By Erica Techo
Research shows African Americans are more than twice as likely than other populations to be diagnosed with dementia or Alzheimer’s disease. Despite these statistics, little research has centered on African Americans and what can be done to mitigate their risk factors for developing these cognitive aging conditions.
With a two-year, $400,000 R21 grant from the National Institutes of Health, University of Alabama at Birmingham School of Nursing Assistant Professor Pariya Fazeli Wheeler, PhD, using known common risk factors for dementia and Alzheimer’s disease, is developing tailored educational information that encourage healthy behaviors among African Americans to lessen their risk of developing these cognitive aging conditions.
“Given the growing public health issues of dementia and Alzheimer’s disease, this seemed like the right time to translate my existing work in successful cognitive aging with HIV into work that focuses on dementia prevention,” Wheeler said. “As I was thinking about writing this grant and what I wanted my next research steps to be, I completed the UAB Health Disparities Research Training Program (HDRTP). This allowed me to see my idea in a new light. I recognized that dementia prevention in African Americans is an area missed in science so far and chose this focus to further develop my research.”
Study participants will be asked about their exercise, eating, social and other daily habits to help develop their risk factor profile. From there, a tailored plan will be created for each individual to help maximize their potential role in healthy brain aging in hopes a tailored individual plan will encourage participants to engage in healthy behaviors.
The goal of the project is to determine the effectiveness of the tailored plans versus general education on risk factors for Alzheimer’s disease and dementia.
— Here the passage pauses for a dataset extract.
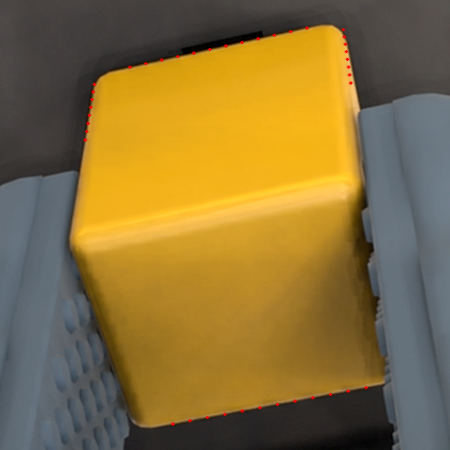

“We hope with both of the groups receiving dementia education all will improve their dementia risk factor knowledge and brain health literacy. We also hope the individuals with a tailored risk factor profile are more likely to engage in the recommended activities more than those without a tailored profile,” Wheeler said. “If the tailored profile is effective in this study, we can move forward with future, larger studies and see if these actions help prevent or reduce cognitive issues as African Americans age.”
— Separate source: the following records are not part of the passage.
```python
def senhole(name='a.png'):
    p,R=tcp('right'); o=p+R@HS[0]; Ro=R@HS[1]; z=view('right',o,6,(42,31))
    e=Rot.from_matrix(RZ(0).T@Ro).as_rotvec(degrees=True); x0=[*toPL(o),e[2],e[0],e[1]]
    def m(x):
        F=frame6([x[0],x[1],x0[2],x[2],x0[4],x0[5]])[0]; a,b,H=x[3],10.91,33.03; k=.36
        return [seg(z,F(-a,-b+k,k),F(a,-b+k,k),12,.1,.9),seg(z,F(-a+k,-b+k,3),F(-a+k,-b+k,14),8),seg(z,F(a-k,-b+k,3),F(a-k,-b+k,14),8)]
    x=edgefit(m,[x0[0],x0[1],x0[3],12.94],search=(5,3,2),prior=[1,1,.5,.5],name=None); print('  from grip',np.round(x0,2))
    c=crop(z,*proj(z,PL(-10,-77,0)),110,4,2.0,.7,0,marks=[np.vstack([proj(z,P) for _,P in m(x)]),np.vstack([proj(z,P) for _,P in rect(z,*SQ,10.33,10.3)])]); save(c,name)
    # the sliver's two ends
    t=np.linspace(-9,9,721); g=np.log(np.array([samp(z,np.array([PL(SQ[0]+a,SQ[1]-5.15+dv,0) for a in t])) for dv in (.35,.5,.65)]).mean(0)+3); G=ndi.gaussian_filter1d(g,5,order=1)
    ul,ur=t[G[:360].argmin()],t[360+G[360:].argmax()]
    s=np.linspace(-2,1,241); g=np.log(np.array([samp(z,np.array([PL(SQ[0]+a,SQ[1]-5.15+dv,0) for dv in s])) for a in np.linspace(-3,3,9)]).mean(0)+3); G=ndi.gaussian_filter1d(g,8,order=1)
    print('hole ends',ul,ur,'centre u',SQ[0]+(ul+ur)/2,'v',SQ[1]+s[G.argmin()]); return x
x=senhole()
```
Co-investigators working with Wheeler on the grant include School of Nursing Assistant Professor Pamela Bowen, PhD, CRNP, FNP-BC and Professor and Interim Associate Dean for Research David E. Vance, PhD; UAB Department of Psychology Professors Bulent Turan and Olivio Clay; and UAB School of Medicine Professor Virginia Wadley. Bowen’s research focuses on emphasizing physical activity to positively affect overall health within the African-American population. Clay and Bowen will provide expertise on recruitment and retention of African American research participants, and Turan will provide guidance on text message adherence protocol. Vance and Wheeler have a long history of working together on successful aging with HIV projects, and developed the conceptual model for this R21 together years ago. Wadley and Vance will provide general expertise on study implementation, including assessments and educational materials developed for the study.
Following this two-year study, Wheeler hopes to expand the study and apply for an R01 grant. Increased funding would allow for a larger group of participants and a longer study.